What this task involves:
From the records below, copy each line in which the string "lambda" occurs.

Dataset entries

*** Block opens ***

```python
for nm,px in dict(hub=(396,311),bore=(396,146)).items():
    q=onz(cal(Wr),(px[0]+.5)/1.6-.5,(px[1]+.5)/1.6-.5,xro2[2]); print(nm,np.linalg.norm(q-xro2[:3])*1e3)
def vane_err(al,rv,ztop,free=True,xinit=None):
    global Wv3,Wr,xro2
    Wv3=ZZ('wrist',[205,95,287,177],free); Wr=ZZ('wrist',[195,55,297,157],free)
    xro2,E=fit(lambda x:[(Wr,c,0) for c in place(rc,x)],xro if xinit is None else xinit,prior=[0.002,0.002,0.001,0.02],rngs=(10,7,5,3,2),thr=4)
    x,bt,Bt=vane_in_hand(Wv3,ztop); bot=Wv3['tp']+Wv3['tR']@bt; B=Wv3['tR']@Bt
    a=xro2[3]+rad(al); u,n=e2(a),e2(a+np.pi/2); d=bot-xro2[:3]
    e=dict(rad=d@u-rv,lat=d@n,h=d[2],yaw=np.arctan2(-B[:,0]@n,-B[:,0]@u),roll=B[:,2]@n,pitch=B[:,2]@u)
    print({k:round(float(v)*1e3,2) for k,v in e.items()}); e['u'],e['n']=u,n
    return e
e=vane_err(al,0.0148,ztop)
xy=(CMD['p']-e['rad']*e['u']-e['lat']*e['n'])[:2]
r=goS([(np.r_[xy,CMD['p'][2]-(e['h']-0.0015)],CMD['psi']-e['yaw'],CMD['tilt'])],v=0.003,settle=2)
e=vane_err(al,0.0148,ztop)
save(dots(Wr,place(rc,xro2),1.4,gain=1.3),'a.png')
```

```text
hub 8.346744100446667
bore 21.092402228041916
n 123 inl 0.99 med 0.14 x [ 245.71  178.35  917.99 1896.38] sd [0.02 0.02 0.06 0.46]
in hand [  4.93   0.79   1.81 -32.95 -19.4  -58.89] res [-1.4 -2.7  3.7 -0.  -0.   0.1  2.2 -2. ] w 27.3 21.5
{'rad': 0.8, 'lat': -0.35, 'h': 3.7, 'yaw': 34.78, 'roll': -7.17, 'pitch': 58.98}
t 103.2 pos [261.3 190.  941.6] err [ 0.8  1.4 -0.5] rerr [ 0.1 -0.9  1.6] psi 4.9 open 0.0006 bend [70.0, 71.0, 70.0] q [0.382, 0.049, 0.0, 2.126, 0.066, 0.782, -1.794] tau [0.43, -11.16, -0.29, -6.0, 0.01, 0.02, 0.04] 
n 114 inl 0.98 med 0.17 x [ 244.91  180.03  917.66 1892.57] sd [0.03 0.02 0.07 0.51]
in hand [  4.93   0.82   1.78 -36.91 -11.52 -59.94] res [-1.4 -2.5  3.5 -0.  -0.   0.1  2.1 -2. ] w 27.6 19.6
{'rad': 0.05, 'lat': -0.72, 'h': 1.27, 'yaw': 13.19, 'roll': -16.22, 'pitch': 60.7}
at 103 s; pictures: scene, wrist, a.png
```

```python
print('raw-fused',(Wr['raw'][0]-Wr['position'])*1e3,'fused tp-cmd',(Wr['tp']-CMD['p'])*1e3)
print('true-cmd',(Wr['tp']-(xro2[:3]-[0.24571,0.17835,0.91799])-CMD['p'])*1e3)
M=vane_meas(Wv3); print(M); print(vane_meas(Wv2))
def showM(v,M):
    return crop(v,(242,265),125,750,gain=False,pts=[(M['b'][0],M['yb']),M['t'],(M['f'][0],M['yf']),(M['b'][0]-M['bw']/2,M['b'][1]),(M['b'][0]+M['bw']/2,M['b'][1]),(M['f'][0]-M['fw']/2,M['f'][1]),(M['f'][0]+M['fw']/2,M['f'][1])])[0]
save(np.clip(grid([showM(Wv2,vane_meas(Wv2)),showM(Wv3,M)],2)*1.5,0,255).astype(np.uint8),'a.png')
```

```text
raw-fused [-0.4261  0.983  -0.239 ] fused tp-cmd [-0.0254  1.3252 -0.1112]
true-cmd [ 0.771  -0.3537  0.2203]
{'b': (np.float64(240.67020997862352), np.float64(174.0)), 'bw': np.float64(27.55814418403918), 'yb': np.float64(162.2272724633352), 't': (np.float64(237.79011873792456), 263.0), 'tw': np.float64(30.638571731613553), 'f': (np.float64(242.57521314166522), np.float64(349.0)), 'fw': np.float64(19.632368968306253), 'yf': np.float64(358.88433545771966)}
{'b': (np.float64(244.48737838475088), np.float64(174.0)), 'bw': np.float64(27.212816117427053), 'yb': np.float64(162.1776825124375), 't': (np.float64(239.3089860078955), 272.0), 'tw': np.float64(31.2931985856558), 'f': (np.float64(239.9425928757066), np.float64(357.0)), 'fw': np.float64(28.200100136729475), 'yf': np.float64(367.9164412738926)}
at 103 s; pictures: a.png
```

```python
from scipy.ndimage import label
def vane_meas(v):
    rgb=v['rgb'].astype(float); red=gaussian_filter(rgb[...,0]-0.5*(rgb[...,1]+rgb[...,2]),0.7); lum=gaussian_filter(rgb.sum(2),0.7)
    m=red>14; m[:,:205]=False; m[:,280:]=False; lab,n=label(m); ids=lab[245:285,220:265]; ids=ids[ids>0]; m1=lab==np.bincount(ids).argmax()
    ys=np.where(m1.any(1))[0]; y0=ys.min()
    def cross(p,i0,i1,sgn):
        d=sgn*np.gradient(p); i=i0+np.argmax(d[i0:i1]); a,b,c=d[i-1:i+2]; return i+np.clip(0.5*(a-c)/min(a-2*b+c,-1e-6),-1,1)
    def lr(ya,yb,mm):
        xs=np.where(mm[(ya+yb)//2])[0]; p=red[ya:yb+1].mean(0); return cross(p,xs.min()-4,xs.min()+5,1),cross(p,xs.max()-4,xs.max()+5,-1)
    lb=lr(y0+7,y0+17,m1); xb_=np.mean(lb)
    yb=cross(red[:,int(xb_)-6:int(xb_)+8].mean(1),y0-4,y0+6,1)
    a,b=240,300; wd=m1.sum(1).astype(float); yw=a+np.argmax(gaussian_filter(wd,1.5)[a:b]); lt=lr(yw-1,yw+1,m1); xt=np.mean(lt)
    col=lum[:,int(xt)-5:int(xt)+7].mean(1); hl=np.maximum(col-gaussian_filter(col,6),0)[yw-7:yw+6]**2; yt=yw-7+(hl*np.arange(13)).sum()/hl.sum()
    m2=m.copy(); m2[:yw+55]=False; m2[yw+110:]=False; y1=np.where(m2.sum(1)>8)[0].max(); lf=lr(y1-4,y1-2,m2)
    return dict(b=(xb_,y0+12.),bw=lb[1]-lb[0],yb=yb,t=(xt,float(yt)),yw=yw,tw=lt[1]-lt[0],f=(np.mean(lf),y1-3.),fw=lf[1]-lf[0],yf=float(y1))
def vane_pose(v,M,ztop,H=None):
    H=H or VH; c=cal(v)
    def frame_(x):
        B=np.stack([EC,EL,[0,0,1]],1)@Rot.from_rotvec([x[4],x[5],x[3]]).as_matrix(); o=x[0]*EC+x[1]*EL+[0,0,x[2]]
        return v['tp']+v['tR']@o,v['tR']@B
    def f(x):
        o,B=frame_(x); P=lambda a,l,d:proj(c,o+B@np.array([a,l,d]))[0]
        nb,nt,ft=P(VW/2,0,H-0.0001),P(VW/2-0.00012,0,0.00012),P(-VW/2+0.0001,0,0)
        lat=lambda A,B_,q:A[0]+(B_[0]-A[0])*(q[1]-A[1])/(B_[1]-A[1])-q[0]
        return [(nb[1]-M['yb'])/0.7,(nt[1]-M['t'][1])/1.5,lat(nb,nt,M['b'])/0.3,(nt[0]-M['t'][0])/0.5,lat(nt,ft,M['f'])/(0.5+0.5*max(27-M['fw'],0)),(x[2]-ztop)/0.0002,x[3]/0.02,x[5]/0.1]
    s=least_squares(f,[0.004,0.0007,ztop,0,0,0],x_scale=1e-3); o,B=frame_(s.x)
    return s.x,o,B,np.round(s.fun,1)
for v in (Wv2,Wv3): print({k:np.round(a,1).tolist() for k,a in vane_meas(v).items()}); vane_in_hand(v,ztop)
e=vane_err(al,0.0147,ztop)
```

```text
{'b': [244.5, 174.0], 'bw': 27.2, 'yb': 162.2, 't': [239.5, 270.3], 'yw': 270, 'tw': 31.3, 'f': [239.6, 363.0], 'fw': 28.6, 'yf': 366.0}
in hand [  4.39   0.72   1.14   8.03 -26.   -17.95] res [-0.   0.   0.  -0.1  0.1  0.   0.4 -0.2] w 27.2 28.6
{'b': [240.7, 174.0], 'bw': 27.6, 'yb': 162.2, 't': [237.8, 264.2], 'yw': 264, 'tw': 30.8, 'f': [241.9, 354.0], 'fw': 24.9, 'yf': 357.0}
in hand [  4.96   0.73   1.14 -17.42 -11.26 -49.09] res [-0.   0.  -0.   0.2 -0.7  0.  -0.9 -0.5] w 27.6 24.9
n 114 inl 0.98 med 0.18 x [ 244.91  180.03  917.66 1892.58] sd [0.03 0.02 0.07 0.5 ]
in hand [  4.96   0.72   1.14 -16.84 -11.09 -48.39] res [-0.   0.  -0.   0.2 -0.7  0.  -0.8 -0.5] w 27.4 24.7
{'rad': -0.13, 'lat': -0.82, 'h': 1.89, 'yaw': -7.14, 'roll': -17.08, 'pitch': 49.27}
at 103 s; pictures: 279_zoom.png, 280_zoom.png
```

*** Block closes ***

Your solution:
    xro2,E=fit(lambda x:[(Wr,c,0) for c in place(rc,x)],xro if xinit is None else xinit,prior=[0.002,0.002,0.001,0.02],rngs=(10,7,5,3,2),thr=4)
        o,B=frame_(x); P=lambda a,l,d:proj(c,o+B@np.array([a,l,d]))[0]
        lat=lambda A,B_,q:A[0]+(B_[0]-A[0])*(q[1]-A[1])/(B_[1]-A[1])-q[0]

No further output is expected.